In Issue 33 of the British wargaming magazine Perfidious Albion, Roger Sandell admired the four-panel map, but noted a number of errors including the placement of Dresden in Czechoslovakia, and the lack of a border between Russia and Turkey. Sandell found the game system to be "simple and easy to handle." Sandell felt the strength of the game came from "the widely separated fronts and the different types of warfare going on in each." However, Sandell felt that the victory conditions on the Chinese front seemed unbalanced against Chinese forces. Sandell concluded, "Is it worth buying? Not if you think of getting much mileage out of the one-map scenarios. The contemporary game has problems as a simulation and is generally too much like hard work for me ... However, the 1998 scenario certainly seems fun, challenging and playable by big game standards and I would personally recommend Objective Moscow on the basis of this one scenario."

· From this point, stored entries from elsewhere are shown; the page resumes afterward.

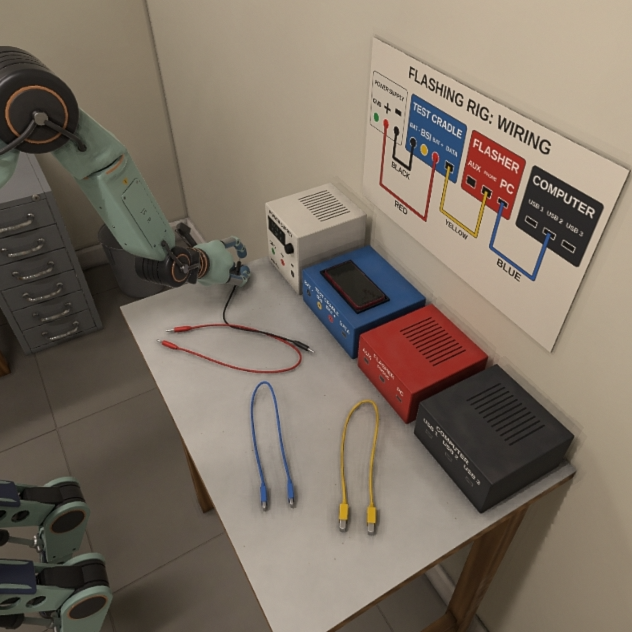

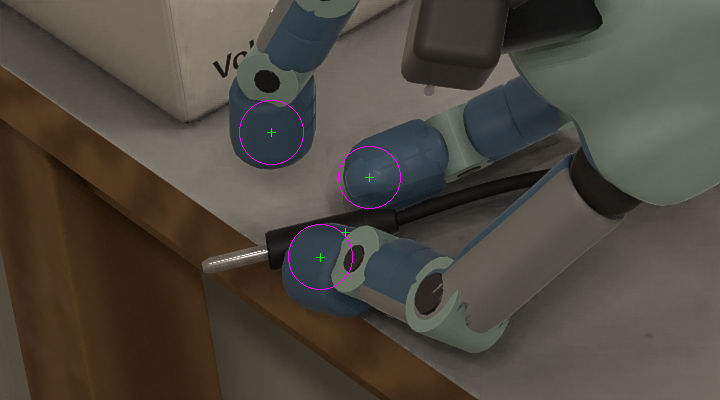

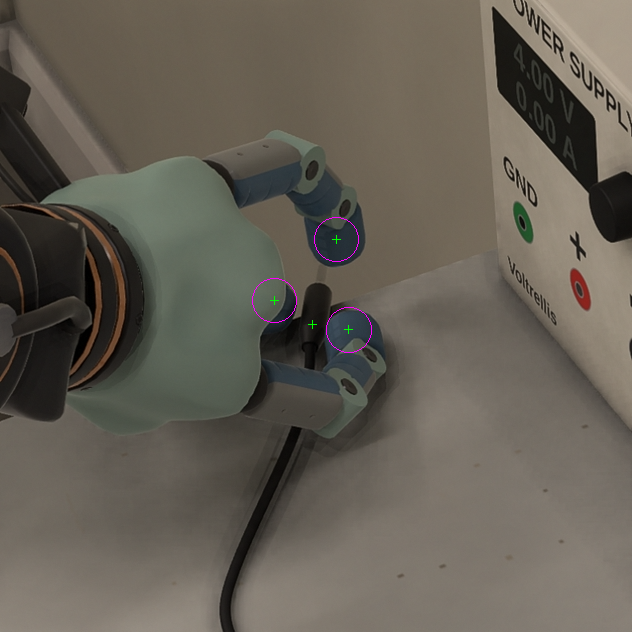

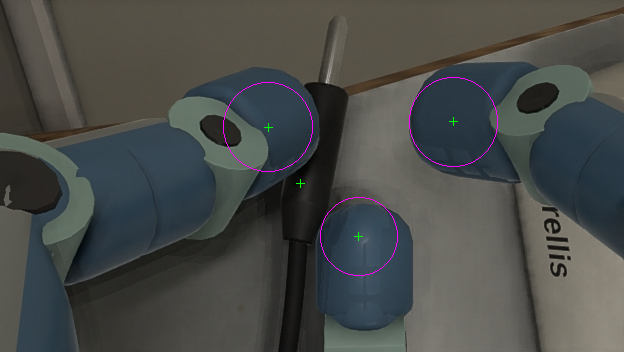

Rick Mataka, writing in the June 1979 issue of Craft, Model, and Hobby Industry Magazine, called it "a large game that is not overly complex as the rules are kept fairly simple." Mataka concluded, "Highly playable game system, it can be recommended for beginners with limited experience in board gaming."

In Issue 40 of Moves, Scott Renner was not pleased with this game. He found that once the large numbers of counters were placed on the map, it became terribly cluttered. He also found many significant errors in the map, such as placing the German city of Dresden in Czechoslovakia. Although Renner liked the cruise missile rules, he found "The Samurai divisions are a less credible invention of the game," and then noted "Nothing could make the Samurai divisions more believable than a glance through the rules covering the Space Marines." But Renner's principle complaint was that four of the five scenarios were set in the late 1970s, pointing out "The game was billed as a simulation of the invasion of Russia in 1998, yet the 1998 scenario looks like it was added as an afterthought." Brenner concluded, "Objective Moscow is not a bad game. It isn't a classic, either - a pity, since I think it could have been one. In a few years, Objective Moscow will be remembered as just another game published by Simulations Publications, Inc. in 1978. Frankly, I had hoped for more."

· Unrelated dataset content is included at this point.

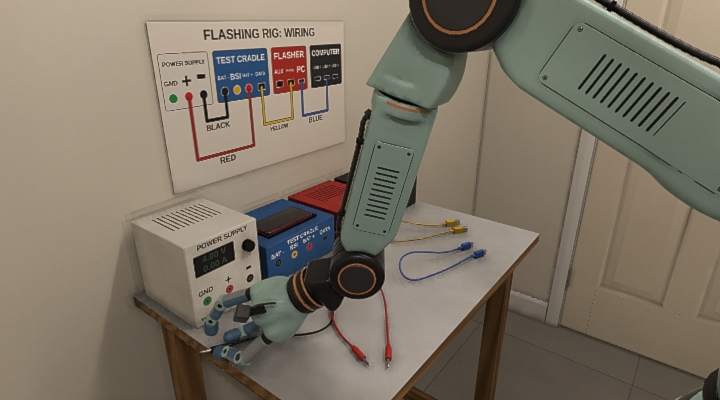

In The Guide to Simulations/Games for Education and Training, Richard Rydzel called this "An interesting but unwieldy game. Air units, for example, must return to the exact base they left before combat. But with a total of thirty to fifty plane counters, it is difficult to remember where each started." Rydzel also thought the game was unbalanced, noting "The game also seems biased in favor of the U.S. alliance in the representation of strengths of the counters."

In the June 1981 issue of the Italian games magazine Pergioco, Marco Donadoni warned that players would experience "very high losses in combat, even higher than any other historical period, due to the potential of modern weapons (which, obviously, are expected to be even more deadly in the next twenty years)." Donadoni also questioned the rules limiting nuclear weapons to battlefield tactical uses, pointing out "But who can say what the Kremlin would really do in the face of such an influx of 'visitors' not regulated by the state tourism agency?"

In Issue 23 of the British wargaming magazine Phoenix, A.J. Sarker warned, "Objective Moscow is not a game for the inexperienced wargamer as it is the ability to plan one's moves ahead that will win the game." Sarker concluded, "OM is worth buying for those who collect big games and can afford its price. For those who prefer small games, the one-map scenarios are almost as enjoyable to play as the campaign games."

==Awards==
At the 1979 Origins Awards, Operation Moscow was a finalist for the Charles S. Roberts Award for "Best Fantasy/Futuristic Board Game of 1978".